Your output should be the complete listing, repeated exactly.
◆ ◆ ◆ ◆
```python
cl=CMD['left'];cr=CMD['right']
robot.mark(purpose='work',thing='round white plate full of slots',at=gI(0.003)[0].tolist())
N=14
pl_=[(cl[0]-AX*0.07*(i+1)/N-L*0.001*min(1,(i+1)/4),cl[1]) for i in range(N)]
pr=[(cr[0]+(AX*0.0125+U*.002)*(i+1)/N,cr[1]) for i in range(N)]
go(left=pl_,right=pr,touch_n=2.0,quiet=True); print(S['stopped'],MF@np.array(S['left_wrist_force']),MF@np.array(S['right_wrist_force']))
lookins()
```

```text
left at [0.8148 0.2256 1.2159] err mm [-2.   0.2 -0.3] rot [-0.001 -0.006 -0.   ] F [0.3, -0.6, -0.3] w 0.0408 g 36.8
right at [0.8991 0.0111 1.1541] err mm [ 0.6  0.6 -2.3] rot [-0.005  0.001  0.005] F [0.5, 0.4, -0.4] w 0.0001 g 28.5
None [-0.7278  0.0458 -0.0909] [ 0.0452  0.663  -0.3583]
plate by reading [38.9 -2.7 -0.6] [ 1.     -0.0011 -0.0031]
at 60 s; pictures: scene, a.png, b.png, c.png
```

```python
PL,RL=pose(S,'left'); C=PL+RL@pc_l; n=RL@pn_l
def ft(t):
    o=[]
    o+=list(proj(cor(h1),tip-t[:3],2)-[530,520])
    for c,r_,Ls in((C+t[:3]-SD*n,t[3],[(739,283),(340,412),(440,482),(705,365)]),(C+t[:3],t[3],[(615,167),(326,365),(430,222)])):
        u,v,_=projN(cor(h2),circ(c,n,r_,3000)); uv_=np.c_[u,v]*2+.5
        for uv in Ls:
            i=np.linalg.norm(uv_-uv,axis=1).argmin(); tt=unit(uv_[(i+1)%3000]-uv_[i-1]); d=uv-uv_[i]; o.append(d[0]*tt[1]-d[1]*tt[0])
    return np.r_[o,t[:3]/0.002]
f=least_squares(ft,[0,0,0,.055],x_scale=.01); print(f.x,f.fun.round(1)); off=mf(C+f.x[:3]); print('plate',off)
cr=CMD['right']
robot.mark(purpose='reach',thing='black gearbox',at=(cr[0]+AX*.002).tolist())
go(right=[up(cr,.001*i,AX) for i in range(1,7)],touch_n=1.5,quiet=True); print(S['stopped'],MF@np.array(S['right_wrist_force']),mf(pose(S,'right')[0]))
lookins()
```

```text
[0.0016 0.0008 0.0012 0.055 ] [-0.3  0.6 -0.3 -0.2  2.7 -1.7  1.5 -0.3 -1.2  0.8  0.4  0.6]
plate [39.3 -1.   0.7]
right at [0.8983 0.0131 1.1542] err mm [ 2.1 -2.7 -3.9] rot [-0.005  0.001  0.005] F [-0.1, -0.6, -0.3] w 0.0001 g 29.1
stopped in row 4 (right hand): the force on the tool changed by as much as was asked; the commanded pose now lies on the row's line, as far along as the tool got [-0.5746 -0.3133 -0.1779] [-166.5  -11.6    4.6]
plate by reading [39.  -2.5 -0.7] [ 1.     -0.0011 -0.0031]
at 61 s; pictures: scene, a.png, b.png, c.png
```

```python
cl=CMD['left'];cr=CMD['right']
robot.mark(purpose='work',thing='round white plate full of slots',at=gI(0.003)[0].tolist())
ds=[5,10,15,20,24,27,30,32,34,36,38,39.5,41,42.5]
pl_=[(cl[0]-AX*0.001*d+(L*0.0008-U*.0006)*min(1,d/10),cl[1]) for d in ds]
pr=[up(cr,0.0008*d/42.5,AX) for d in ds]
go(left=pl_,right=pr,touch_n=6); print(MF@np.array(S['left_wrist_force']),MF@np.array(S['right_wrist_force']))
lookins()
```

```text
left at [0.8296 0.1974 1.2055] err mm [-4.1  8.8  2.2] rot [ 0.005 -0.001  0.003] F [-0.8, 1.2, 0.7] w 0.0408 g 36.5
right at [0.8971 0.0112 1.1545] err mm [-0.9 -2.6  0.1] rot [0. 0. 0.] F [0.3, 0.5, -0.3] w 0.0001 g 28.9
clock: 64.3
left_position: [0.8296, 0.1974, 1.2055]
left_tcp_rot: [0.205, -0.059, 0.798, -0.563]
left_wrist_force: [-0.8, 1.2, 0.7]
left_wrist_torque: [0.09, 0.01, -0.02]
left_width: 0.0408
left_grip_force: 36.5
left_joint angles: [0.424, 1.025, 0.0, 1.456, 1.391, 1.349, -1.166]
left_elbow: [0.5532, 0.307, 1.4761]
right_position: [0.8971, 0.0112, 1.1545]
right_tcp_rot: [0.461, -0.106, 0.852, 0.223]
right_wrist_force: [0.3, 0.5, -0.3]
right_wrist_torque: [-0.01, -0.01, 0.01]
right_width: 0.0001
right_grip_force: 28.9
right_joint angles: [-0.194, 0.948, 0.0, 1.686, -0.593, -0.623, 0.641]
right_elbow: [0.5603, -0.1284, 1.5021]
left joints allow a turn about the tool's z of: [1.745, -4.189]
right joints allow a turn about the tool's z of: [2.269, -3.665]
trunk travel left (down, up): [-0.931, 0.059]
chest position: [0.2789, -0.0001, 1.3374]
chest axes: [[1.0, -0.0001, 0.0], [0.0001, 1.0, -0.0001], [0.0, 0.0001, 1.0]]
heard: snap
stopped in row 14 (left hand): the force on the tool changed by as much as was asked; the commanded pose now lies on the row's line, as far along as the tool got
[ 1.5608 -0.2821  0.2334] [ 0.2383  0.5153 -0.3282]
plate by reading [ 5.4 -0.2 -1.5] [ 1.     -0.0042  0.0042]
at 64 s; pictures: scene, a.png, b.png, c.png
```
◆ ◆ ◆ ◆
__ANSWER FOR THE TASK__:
```python
cl=CMD['left'];cr=CMD['right']
robot.mark(purpose='work',thing='round white plate full of slots',at=gI(0.003)[0].tolist())
N=14
pl_=[(cl[0]-AX*0.07*(i+1)/N-L*0.001*min(1,(i+1)/4),cl[1]) for i in range(N)]
pr=[(cr[0]+(AX*0.0125+U*.002)*(i+1)/N,cr[1]) for i in range(N)]
go(left=pl_,right=pr,touch_n=2.0,quiet=True); print(S['stopped'],MF@np.array(S['left_wrist_force']),MF@np.array(S['right_wrist_force']))
lookins()
```

```text
left at [0.8148 0.2256 1.2159] err mm [-2.   0.2 -0.3] rot [-0.001 -0.006 -0.   ] F [0.3, -0.6, -0.3] w 0.0408 g 36.8
right at [0.8991 0.0111 1.1541] err mm [ 0.6  0.6 -2.3] rot [-0.005  0.001  0.005] F [0.5, 0.4, -0.4] w 0.0001 g 28.5
None [-0.7278  0.0458 -0.0909] [ 0.0452  0.663  -0.3583]
plate by reading [38.9 -2.7 -0.6] [ 1.     -0.0011 -0.0031]
at 60 s; pictures: scene, a.png, b.png, c.png
```

```python
PL,RL=pose(S,'left'); C=PL+RL@pc_l; n=RL@pn_l
def ft(t):
    o=[]
    o+=list(proj(cor(h1),tip-t[:3],2)-[530,520])
    for c,r_,Ls in((C+t[:3]-SD*n,t[3],[(739,283),(340,412),(440,482),(705,365)]),(C+t[:3],t[3],[(615,167),(326,365),(430,222)])):
        u,v,_=projN(cor(h2),circ(c,n,r_,3000)); uv_=np.c_[u,v]*2+.5
        for uv in Ls:
            i=np.linalg.norm(uv_-uv,axis=1).argmin(); tt=unit(uv_[(i+1)%3000]-uv_[i-1]); d=uv-uv_[i]; o.append(d[0]*tt[1]-d[1]*tt[0])
    return np.r_[o,t[:3]/0.002]
f=least_squares(ft,[0,0,0,.055],x_scale=.01); print(f.x,f.fun.round(1)); off=mf(C+f.x[:3]); print('plate',off)
cr=CMD['right']
robot.mark(purpose='reach',thing='black gearbox',at=(cr[0]+AX*.002).tolist())
go(right=[up(cr,.001*i,AX) for i in range(1,7)],touch_n=1.5,quiet=True); print(S['stopped'],MF@np.array(S['right_wrist_force']),mf(pose(S,'right')[0]))
lookins()
```

```text
[0.0016 0.0008 0.0012 0.055 ] [-0.3  0.6 -0.3 -0.2  2.7 -1.7  1.5 -0.3 -1.2  0.8  0.4  0.6]
plate [39.3 -1.   0.7]
right at [0.8983 0.0131 1.1542] err mm [ 2.1 -2.7 -3.9] rot [-0.005  0.001  0.005] F [-0.1, -0.6, -0.3] w 0.0001 g 29.1
stopped in row 4 (right hand): the force on the tool changed by as much as was asked; the commanded pose now lies on the row's line, as far along as the tool got [-0.5746 -0.3133 -0.1779] [-166.5  -11.6    4.6]
plate by reading [39.  -2.5 -0.7] [ 1.     -0.0011 -0.0031]
at 61 s; pictures: scene, a.png, b.png, c.png
```

```python
cl=CMD['left'];cr=CMD['right']
robot.mark(purpose='work',thing='round white plate full of slots',at=gI(0.003)[0].tolist())
ds=[5,10,15,20,24,27,30,32,34,36,38,39.5,41,42.5]
pl_=[(cl[0]-AX*0.001*d+(L*0.0008-U*.0006)*min(1,d/10),cl[1]) for d in ds]
pr=[up(cr,0.0008*d/42.5,AX) for d in ds]
go(left=pl_,right=pr,touch_n=6); print(MF@np.array(S['left_wrist_force']),MF@np.array(S['right_wrist_force']))
lookins()
```

```text
left at [0.8296 0.1974 1.2055] err mm [-4.1  8.8  2.2] rot [ 0.005 -0.001  0.003] F [-0.8, 1.2, 0.7] w 0.0408 g 36.5
right at [0.8971 0.0112 1.1545] err mm [-0.9 -2.6  0.1] rot [0. 0. 0.] F [0.3, 0.5, -0.3] w 0.0001 g 28.9
clock: 64.3
left_position: [0.8296, 0.1974, 1.2055]
left_tcp_rot: [0.205, -0.059, 0.798, -0.563]
left_wrist_force: [-0.8, 1.2, 0.7]
left_wrist_torque: [0.09, 0.01, -0.02]
left_width: 0.0408
left_grip_force: 36.5
left_joint angles: [0.424, 1.025, 0.0, 1.456, 1.391, 1.349, -1.166]
left_elbow: [0.5532, 0.307, 1.4761]
right_position: [0.8971, 0.0112, 1.1545]
right_tcp_rot: [0.461, -0.106, 0.852, 0.223]
right_wrist_force: [0.3, 0.5, -0.3]
right_wrist_torque: [-0.01, -0.01, 0.01]
right_width: 0.0001
right_grip_force: 28.9
right_joint angles: [-0.194, 0.948, 0.0, 1.686, -0.593, -0.623, 0.641]
right_elbow: [0.5603, -0.1284, 1.5021]
left joints allow a turn about the tool's z of: [1.745, -4.189]
right joints allow a turn about the tool's z of: [2.269, -3.665]
trunk travel left (down, up): [-0.931, 0.059]
chest position: [0.2789, -0.0001, 1.3374]
chest axes: [[1.0, -0.0001, 0.0], [0.0001, 1.0, -0.0001], [0.0, 0.0001, 1.0]]
heard: snap
stopped in row 14 (left hand): the force on the tool changed by as much as was asked; the commanded pose now lies on the row's line, as far along as the tool got
[ 1.5608 -0.2821  0.2334] [ 0.2383  0.5153 -0.3282]
plate by reading [ 5.4 -0.2 -1.5] [ 1.     -0.0042  0.0042]
at 64 s; pictures: scene, a.png, b.png, c.png
```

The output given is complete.